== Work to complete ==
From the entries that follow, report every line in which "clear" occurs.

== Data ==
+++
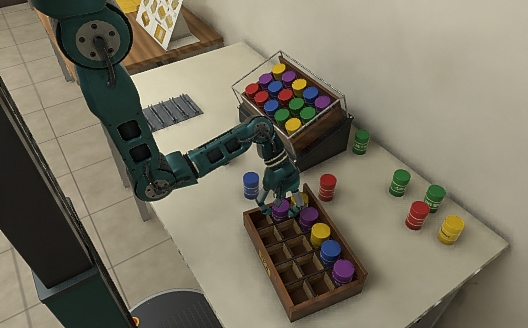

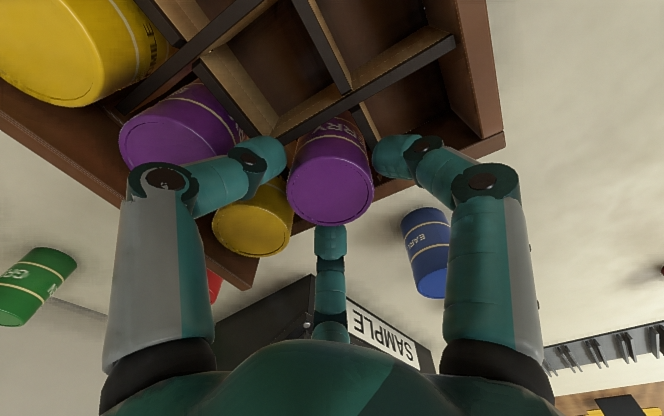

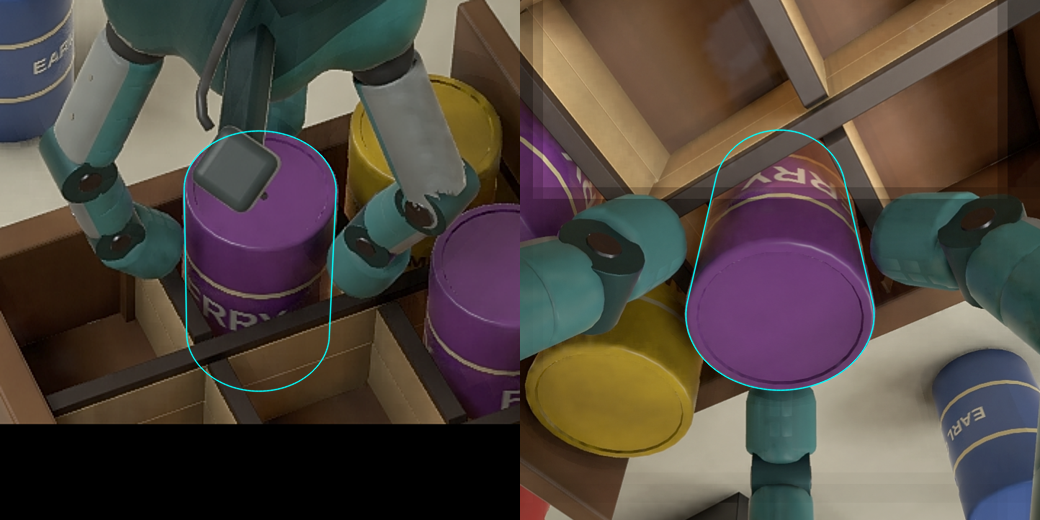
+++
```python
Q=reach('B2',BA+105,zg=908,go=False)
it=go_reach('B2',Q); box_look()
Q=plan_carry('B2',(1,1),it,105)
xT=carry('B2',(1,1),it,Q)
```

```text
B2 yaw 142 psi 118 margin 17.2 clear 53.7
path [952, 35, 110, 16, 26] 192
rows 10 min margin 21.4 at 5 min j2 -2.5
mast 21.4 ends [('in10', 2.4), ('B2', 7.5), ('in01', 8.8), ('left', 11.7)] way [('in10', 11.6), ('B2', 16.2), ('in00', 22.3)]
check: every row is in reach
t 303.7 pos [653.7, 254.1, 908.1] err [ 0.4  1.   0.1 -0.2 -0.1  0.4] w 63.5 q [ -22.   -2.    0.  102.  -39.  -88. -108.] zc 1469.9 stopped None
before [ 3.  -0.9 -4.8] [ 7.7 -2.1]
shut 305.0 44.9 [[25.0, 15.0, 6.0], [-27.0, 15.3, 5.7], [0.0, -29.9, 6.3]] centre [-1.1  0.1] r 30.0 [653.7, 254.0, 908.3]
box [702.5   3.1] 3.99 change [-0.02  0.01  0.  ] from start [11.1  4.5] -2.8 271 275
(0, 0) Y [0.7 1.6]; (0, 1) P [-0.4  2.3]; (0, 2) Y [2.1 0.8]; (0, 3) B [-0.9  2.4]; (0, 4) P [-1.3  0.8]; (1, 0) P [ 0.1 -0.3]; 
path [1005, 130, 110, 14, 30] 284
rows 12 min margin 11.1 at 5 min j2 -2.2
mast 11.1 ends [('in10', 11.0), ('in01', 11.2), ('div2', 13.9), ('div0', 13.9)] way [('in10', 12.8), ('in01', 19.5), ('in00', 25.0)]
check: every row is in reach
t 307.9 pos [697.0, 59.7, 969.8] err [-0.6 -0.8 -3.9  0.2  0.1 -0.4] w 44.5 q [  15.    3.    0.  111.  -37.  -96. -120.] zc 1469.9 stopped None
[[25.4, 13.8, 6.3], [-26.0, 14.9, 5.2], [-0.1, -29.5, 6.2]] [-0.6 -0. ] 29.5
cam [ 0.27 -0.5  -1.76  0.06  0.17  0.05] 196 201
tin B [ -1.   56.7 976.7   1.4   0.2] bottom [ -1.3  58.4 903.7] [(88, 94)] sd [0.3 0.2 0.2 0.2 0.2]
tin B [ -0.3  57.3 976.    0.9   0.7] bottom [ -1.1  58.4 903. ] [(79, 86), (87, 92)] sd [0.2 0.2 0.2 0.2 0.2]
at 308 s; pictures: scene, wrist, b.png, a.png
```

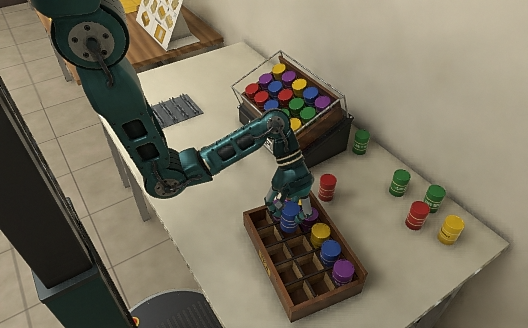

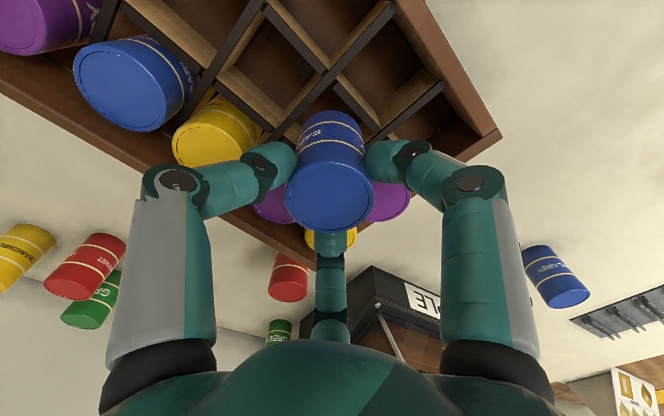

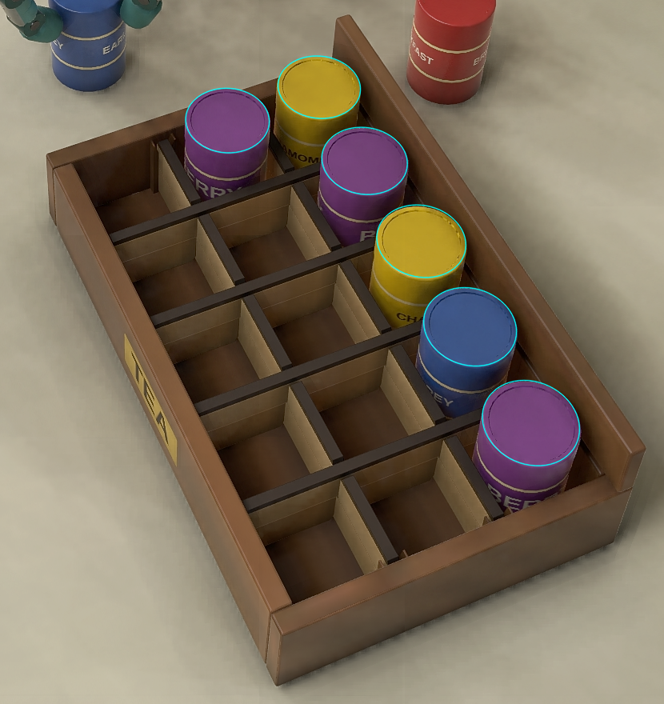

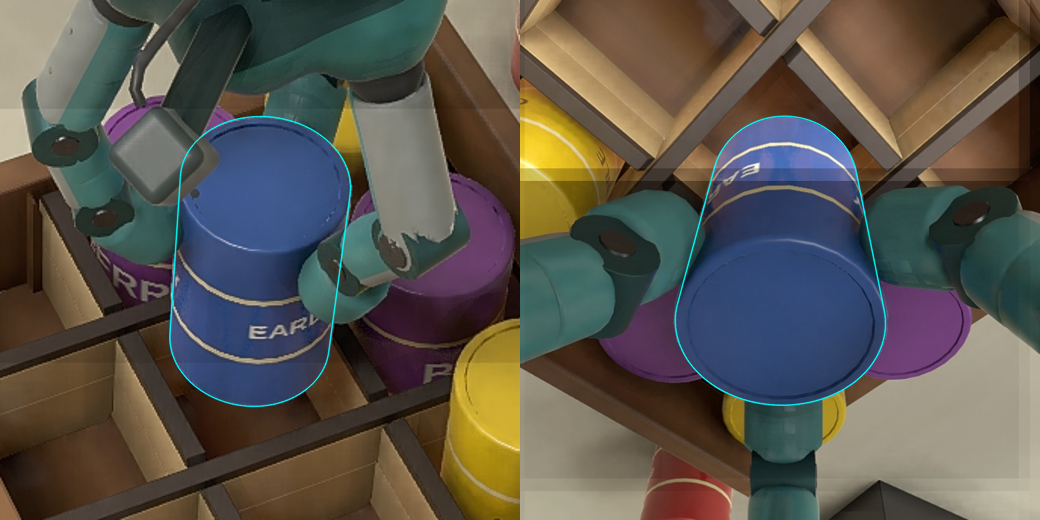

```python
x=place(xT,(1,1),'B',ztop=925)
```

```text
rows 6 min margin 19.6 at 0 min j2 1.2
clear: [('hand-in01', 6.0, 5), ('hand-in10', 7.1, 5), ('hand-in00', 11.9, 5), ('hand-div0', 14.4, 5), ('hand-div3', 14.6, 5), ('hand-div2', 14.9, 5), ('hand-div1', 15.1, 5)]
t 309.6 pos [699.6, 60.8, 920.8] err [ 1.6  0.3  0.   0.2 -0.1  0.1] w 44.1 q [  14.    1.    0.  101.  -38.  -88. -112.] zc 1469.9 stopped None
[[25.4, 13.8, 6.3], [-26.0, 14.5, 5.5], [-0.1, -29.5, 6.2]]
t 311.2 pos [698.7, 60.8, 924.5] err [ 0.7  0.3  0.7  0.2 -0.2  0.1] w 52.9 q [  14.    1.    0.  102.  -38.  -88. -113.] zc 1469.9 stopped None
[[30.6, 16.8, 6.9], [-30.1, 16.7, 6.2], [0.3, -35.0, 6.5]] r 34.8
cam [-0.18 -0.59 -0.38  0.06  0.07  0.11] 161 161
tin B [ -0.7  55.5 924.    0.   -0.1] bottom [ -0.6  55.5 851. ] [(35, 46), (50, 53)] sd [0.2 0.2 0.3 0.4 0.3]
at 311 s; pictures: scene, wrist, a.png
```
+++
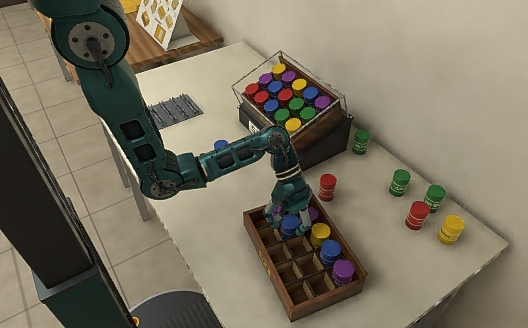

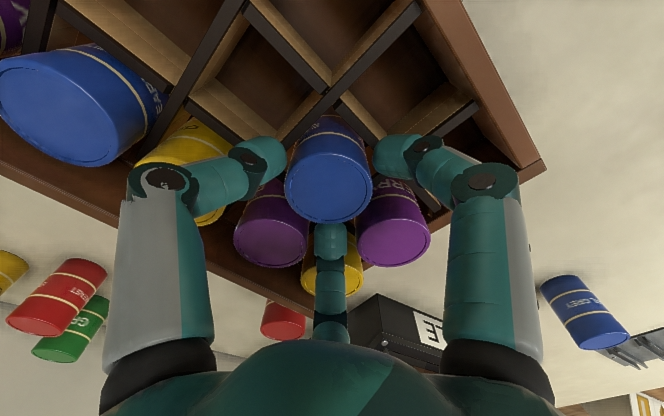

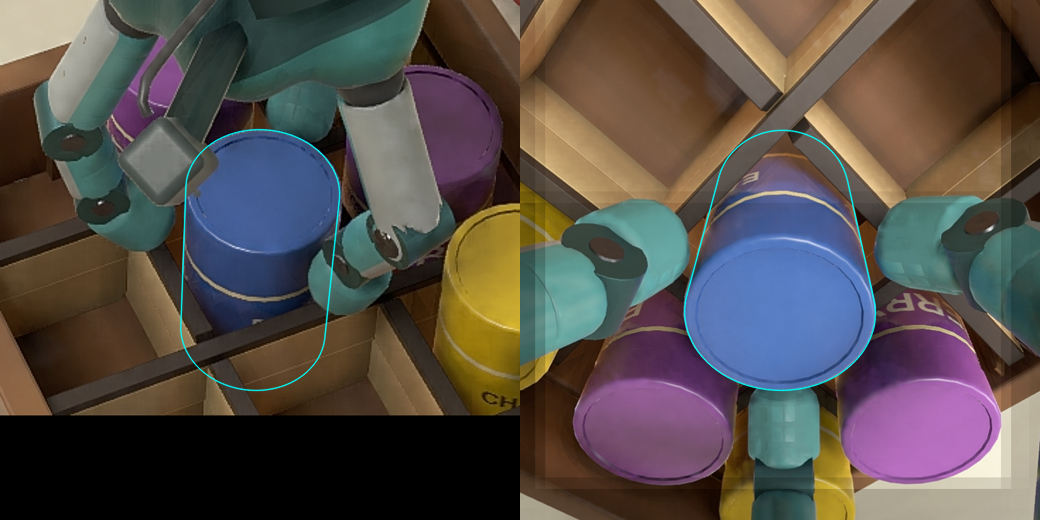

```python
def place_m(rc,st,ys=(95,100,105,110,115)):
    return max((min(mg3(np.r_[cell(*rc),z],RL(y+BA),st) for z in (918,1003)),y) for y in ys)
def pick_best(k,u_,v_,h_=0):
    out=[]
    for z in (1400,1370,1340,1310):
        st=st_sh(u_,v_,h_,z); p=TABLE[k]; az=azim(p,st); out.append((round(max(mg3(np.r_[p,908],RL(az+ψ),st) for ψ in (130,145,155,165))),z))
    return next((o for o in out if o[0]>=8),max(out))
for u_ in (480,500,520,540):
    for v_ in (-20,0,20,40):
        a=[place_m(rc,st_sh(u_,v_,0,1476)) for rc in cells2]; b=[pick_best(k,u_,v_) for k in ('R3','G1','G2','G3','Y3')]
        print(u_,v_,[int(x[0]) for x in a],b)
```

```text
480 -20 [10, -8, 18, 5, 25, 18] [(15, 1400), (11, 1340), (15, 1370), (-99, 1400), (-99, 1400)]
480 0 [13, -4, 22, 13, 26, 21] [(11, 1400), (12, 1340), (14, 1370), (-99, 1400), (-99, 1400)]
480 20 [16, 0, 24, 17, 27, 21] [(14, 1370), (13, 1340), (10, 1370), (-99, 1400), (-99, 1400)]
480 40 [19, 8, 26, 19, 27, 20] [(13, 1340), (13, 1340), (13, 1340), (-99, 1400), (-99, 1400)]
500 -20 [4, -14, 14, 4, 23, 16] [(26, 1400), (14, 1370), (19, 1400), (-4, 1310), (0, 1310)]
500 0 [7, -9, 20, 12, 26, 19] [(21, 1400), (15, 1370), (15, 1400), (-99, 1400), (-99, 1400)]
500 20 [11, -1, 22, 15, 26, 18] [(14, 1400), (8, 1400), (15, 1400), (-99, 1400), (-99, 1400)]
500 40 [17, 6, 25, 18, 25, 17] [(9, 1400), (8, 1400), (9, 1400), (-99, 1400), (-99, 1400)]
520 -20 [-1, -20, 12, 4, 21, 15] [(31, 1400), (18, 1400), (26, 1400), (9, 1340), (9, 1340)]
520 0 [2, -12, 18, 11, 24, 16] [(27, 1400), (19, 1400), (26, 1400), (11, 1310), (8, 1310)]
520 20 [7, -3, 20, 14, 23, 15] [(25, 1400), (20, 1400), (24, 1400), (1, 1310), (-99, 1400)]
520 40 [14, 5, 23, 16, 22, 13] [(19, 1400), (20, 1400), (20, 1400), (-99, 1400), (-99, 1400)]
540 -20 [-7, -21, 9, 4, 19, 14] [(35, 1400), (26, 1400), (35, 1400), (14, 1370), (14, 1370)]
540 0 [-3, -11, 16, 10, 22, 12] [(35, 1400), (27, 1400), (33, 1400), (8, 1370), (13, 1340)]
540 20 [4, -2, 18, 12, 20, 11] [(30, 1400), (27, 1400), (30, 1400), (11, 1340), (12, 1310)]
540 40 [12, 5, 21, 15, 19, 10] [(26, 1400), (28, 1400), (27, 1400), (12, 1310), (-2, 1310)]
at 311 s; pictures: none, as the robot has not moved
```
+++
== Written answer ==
B2 yaw 142 psi 118 margin 17.2 clear 53.7
clear: [('hand-in01', 6.0, 5), ('hand-in10', 7.1, 5), ('hand-in00', 11.9, 5), ('hand-div0', 14.4, 5), ('hand-div3', 14.6, 5), ('hand-div2', 14.9, 5), ('hand-div1', 15.1, 5)]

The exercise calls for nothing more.